编辑说他笔下的宇宙“美则美矣,缺乏真实的骨架和触感”。
他心烦意乱,为了寻找灵感,信步走进了市博物馆举办的“穹宇遗珍——古代天文学仪器与星图特展”。
展厅光线幽暗,仿佛模拟着宇宙的深邃。各种古老的星盘、浑仪、简仪在射灯下泛着冷硬的金属光泽。
陆星河漫无目的地走着,直到他在一幅巨大的《宋代全天星图》摹本前停下了脚步。
然后,他看到了林墨。
她穿着简单的棉布裙子和帆布鞋,独自站在那里,仰头凝视着星图。
柔和的灯光勾勒出她清秀专注的侧脸,她看得那样入神,仿佛整个灵魂都沉浸在了那片由古人绘制的浩瀚星海中。
陆星河正准备上前搭讪,用他惯常的、无往不利的文艺腔调,却听到她用低不可闻的声音自语:
“……摹本团队在复原昴宿星团区域的颜料配比上,赭石与青金的混合比例误差大约在零点七个百分点,导致星点光泽的模拟度下降了百分之十二。
还有,北斗第七星‘摇光’的方位角,相较于郭守敬《授时历》的基准测算,也偏了大约半度。”
那一刻,陆星河仿佛看到她的周身有微光在闪烁。
不是因为她说了什么高深的话——事实上,他大半没听懂——而是她谈论那些遥远星辰时,那种绝对笃定、近乎虔诚的专注神情。
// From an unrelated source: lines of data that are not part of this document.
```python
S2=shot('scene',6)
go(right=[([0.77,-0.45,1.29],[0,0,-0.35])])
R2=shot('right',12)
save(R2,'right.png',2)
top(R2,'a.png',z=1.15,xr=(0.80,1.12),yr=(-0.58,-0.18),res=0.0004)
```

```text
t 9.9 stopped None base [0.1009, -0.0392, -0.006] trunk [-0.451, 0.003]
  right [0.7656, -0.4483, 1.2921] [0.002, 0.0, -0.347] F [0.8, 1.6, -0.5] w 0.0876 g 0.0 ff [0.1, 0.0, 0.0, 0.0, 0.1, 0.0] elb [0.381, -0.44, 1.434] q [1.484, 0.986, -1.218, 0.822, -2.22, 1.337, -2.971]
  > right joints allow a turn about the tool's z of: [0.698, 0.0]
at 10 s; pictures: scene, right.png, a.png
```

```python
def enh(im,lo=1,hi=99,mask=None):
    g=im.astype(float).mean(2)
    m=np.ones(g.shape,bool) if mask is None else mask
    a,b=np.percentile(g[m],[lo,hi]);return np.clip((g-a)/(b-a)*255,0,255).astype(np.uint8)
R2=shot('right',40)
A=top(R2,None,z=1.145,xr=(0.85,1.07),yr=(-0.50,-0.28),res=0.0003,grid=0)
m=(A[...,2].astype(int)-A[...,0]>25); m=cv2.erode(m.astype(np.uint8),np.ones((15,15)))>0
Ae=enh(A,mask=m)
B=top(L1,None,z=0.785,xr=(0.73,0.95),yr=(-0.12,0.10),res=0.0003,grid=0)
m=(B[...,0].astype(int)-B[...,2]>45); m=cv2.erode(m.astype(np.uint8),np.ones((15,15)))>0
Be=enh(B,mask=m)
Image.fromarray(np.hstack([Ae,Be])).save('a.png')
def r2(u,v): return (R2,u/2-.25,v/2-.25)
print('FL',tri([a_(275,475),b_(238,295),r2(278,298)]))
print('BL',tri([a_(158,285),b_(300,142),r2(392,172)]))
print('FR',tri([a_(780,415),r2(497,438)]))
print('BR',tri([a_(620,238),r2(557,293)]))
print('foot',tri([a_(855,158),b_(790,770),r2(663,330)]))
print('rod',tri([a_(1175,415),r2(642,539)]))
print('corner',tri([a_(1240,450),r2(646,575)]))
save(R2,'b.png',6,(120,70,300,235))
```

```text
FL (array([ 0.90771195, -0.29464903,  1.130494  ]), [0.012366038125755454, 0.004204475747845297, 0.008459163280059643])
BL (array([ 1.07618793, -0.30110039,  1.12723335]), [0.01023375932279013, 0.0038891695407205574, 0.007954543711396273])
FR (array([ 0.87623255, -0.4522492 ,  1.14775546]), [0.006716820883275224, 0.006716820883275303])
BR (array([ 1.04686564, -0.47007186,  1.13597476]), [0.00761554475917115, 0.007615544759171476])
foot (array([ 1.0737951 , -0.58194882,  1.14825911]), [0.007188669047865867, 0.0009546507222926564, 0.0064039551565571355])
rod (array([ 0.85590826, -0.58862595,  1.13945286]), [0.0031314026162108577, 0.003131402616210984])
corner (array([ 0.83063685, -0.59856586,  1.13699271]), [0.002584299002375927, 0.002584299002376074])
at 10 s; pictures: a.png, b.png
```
她不像一个参观者,更像一位迷失在人间的、严谨而疏离的“星空管理员”。
他的心,被某种无形却极其锋利的东西,精准地击中了。
他立刻动用关系,查到了她的信息:林墨,二十五岁,独立古籍与古天文仪器修复师,师从业内一位隐退的泰斗。
性格……嗯,报告上写的是“沉浸式工作,社交简单,思维模式偏重逻辑与实证”。
很好,很特别。陆星河摩拳擦掌,立刻制定了详尽的“捕获缪斯”计划。他相信,没有女人能抵抗他营造的浪漫攻势。
于是,便有了接下来一系列啼笑皆非的追求。
他包下全市最贵的旋转餐厅,在云层之上享用烛光晚餐。他指着窗外的万家灯火,说:“墨墨,你看,这里的夜景,是不是最接近空间站俯瞰地球时,那种繁华与孤寂交织的感觉?”
林墨切着盘中的牛排,头也没抬:“根据国际空间站的轨道高度约400公里,其视角下的地球边缘呈弧形,城市灯光带模糊成片,与大气辉光交织。
你所说的‘孤寂感’,更多源于宇航员所处的极端封闭环境及心理效应,与我们在海拔553米的建筑内观看的平面夜景,存在本质区别。”
她顿了顿,用叉子指了指巨大的落地窗,“而且,由于这块玻璃的折射率和轻微形变,我们看到的星象位置存在系统性偏差。”
一顿价值不菲的晚餐,最终在关于玻璃折射率的讨论中结束。
他不死心,花重金通过商业机构,购买了一颗小行星的命名权,将精美的认证证书送到她工作室。
林墨收到后,礼貌地给他发了条微信:“陆作家,谢谢你的礼物。